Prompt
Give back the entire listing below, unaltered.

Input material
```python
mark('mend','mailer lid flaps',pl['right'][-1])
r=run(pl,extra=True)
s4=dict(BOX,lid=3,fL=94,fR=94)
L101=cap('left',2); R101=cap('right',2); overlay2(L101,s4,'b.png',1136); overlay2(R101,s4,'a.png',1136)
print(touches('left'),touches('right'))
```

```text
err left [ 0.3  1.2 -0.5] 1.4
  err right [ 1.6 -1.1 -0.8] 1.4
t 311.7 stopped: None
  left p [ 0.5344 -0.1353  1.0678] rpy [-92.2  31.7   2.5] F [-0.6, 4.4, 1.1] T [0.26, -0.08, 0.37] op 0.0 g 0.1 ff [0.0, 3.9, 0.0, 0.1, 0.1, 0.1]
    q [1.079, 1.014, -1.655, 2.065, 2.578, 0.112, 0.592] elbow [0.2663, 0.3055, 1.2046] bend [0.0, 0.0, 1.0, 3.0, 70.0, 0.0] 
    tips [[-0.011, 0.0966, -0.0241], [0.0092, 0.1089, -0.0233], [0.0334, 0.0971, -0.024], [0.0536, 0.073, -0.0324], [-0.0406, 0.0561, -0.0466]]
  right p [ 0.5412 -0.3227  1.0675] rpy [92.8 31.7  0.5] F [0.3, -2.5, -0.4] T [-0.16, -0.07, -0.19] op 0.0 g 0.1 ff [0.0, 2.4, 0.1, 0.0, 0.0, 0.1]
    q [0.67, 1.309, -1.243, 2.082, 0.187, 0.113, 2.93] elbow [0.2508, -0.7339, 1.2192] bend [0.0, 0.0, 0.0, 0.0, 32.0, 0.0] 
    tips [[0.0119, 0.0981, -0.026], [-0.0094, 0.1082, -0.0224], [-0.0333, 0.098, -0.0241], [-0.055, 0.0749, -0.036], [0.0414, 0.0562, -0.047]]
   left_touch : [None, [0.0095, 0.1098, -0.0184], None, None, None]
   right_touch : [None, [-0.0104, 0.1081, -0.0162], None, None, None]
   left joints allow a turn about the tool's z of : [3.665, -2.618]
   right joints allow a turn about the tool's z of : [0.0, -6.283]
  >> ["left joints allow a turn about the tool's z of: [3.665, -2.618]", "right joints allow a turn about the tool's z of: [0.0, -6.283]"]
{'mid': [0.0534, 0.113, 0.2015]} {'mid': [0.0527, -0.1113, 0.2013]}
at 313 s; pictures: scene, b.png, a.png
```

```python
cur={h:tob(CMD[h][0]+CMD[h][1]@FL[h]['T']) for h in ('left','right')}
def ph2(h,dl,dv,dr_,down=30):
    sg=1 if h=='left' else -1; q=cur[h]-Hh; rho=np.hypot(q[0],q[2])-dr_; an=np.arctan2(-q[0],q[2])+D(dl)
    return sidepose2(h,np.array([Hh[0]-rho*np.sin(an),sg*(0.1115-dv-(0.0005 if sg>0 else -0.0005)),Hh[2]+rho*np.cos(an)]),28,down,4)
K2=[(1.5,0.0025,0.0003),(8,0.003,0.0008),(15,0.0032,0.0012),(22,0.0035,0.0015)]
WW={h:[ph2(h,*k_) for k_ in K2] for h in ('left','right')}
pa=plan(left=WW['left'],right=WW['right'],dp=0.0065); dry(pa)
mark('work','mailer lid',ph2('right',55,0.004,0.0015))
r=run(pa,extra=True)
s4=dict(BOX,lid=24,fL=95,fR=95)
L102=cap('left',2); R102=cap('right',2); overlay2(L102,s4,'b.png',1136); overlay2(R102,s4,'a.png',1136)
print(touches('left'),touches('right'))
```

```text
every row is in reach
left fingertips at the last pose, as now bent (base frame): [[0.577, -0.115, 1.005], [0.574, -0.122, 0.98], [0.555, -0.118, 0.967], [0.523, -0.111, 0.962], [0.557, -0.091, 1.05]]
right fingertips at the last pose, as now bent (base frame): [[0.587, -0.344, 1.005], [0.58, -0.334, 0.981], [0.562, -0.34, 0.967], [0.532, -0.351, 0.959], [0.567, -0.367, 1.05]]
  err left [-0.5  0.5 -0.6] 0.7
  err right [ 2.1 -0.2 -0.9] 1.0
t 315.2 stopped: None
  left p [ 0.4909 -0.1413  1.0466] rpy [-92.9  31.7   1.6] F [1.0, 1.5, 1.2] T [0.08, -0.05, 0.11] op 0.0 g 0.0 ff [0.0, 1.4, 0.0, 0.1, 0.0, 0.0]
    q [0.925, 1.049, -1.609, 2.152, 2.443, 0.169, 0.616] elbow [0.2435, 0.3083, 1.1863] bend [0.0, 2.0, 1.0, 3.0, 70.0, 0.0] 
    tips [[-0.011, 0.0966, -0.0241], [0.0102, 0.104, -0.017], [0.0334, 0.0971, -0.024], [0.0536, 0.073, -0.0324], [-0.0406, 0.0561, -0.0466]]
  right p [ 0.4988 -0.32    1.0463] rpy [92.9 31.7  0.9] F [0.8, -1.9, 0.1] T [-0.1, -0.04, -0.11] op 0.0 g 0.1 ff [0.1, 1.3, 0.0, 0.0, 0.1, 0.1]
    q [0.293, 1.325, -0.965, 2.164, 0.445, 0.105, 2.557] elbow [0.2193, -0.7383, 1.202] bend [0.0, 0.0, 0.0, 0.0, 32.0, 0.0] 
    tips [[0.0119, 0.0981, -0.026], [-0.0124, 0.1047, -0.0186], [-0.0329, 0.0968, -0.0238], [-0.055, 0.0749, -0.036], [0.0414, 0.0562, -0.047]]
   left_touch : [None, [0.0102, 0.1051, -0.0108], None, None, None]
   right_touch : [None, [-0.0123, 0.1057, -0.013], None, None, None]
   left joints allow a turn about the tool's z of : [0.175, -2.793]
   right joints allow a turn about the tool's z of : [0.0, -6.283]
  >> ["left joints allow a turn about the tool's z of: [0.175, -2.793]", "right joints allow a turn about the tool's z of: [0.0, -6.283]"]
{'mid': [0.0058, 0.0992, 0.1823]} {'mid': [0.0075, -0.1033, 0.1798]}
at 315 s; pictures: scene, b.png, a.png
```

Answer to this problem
```python
mark('mend','mailer lid flaps',pl['right'][-1])
r=run(pl,extra=True)
s4=dict(BOX,lid=3,fL=94,fR=94)
L101=cap('left',2); R101=cap('right',2); overlay2(L101,s4,'b.png',1136); overlay2(R101,s4,'a.png',1136)
print(touches('left'),touches('right'))
```

```text
err left [ 0.3  1.2 -0.5] 1.4
  err right [ 1.6 -1.1 -0.8] 1.4
t 311.7 stopped: None
  left p [ 0.5344 -0.1353  1.0678] rpy [-92.2  31.7   2.5] F [-0.6, 4.4, 1.1] T [0.26, -0.08, 0.37] op 0.0 g 0.1 ff [0.0, 3.9, 0.0, 0.1, 0.1, 0.1]
    q [1.079, 1.014, -1.655, 2.065, 2.578, 0.112, 0.592] elbow [0.2663, 0.3055, 1.2046] bend [0.0, 0.0, 1.0, 3.0, 70.0, 0.0] 
    tips [[-0.011, 0.0966, -0.0241], [0.0092, 0.1089, -0.0233], [0.0334, 0.0971, -0.024], [0.0536, 0.073, -0.0324], [-0.0406, 0.0561, -0.0466]]
  right p [ 0.5412 -0.3227  1.0675] rpy [92.8 31.7  0.5] F [0.3, -2.5, -0.4] T [-0.16, -0.07, -0.19] op 0.0 g 0.1 ff [0.0, 2.4, 0.1, 0.0, 0.0, 0.1]
    q [0.67, 1.309, -1.243, 2.082, 0.187, 0.113, 2.93] elbow [0.2508, -0.7339, 1.2192] bend [0.0, 0.0, 0.0, 0.0, 32.0, 0.0] 
    tips [[0.0119, 0.0981, -0.026], [-0.0094, 0.1082, -0.0224], [-0.0333, 0.098, -0.0241], [-0.055, 0.0749, -0.036], [0.0414, 0.0562, -0.047]]
   left_touch : [None, [0.0095, 0.1098, -0.0184], None, None, None]
   right_touch : [None, [-0.0104, 0.1081, -0.0162], None, None, None]
   left joints allow a turn about the tool's z of : [3.665, -2.618]
   right joints allow a turn about the tool's z of : [0.0, -6.283]
  >> ["left joints allow a turn about the tool's z of: [3.665, -2.618]", "right joints allow a turn about the tool's z of: [0.0, -6.283]"]
{'mid': [0.0534, 0.113, 0.2015]} {'mid': [0.0527, -0.1113, 0.2013]}
at 313 s; pictures: scene, b.png, a.png
```

```python
cur={h:tob(CMD[h][0]+CMD[h][1]@FL[h]['T']) for h in ('left','right')}
def ph2(h,dl,dv,dr_,down=30):
    sg=1 if h=='left' else -1; q=cur[h]-Hh; rho=np.hypot(q[0],q[2])-dr_; an=np.arctan2(-q[0],q[2])+D(dl)
    return sidepose2(h,np.array([Hh[0]-rho*np.sin(an),sg*(0.1115-dv-(0.0005 if sg>0 else -0.0005)),Hh[2]+rho*np.cos(an)]),28,down,4)
K2=[(1.5,0.0025,0.0003),(8,0.003,0.0008),(15,0.0032,0.0012),(22,0.0035,0.0015)]
WW={h:[ph2(h,*k_) for k_ in K2] for h in ('left','right')}
pa=plan(left=WW['left'],right=WW['right'],dp=0.0065); dry(pa)
mark('work','mailer lid',ph2('right',55,0.004,0.0015))
r=run(pa,extra=True)
s4=dict(BOX,lid=24,fL=95,fR=95)
L102=cap('left',2); R102=cap('right',2); overlay2(L102,s4,'b.png',1136); overlay2(R102,s4,'a.png',1136)
print(touches('left'),touches('right'))
```

```text
every row is in reach
left fingertips at the last pose, as now bent (base frame): [[0.577, -0.115, 1.005], [0.574, -0.122, 0.98], [0.555, -0.118, 0.967], [0.523, -0.111, 0.962], [0.557, -0.091, 1.05]]
right fingertips at the last pose, as now bent (base frame): [[0.587, -0.344, 1.005], [0.58, -0.334, 0.981], [0.562, -0.34, 0.967], [0.532, -0.351, 0.959], [0.567, -0.367, 1.05]]
  err left [-0.5  0.5 -0.6] 0.7
  err right [ 2.1 -0.2 -0.9] 1.0
t 315.2 stopped: None
  left p [ 0.4909 -0.1413  1.0466] rpy [-92.9  31.7   1.6] F [1.0, 1.5, 1.2] T [0.08, -0.05, 0.11] op 0.0 g 0.0 ff [0.0, 1.4, 0.0, 0.1, 0.0, 0.0]
    q [0.925, 1.049, -1.609, 2.152, 2.443, 0.169, 0.616] elbow [0.2435, 0.3083, 1.1863] bend [0.0, 2.0, 1.0, 3.0, 70.0, 0.0] 
    tips [[-0.011, 0.0966, -0.0241], [0.0102, 0.104, -0.017], [0.0334, 0.0971, -0.024], [0.0536, 0.073, -0.0324], [-0.0406, 0.0561, -0.0466]]
  right p [ 0.4988 -0.32    1.0463] rpy [92.9 31.7  0.9] F [0.8, -1.9, 0.1] T [-0.1, -0.04, -0.11] op 0.0 g 0.1 ff [0.1, 1.3, 0.0, 0.0, 0.1, 0.1]
    q [0.293, 1.325, -0.965, 2.164, 0.445, 0.105, 2.557] elbow [0.2193, -0.7383, 1.202] bend [0.0, 0.0, 0.0, 0.0, 32.0, 0.0] 
    tips [[0.0119, 0.0981, -0.026], [-0.0124, 0.1047, -0.0186], [-0.0329, 0.0968, -0.0238], [-0.055, 0.0749, -0.036], [0.0414, 0.0562, -0.047]]
   left_touch : [None, [0.0102, 0.1051, -0.0108], None, None, None]
   right_touch : [None, [-0.0123, 0.1057, -0.013], None, None, None]
   left joints allow a turn about the tool's z of : [0.175, -2.793]
   right joints allow a turn about the tool's z of : [0.0, -6.283]
  >> ["left joints allow a turn about the tool's z of: [0.175, -2.793]", "right joints allow a turn about the tool's z of: [0.0, -6.283]"]
{'mid': [0.0058, 0.0992, 0.1823]} {'mid': [0.0075, -0.1033, 0.1798]}
at 315 s; pictures: scene, b.png, a.png
```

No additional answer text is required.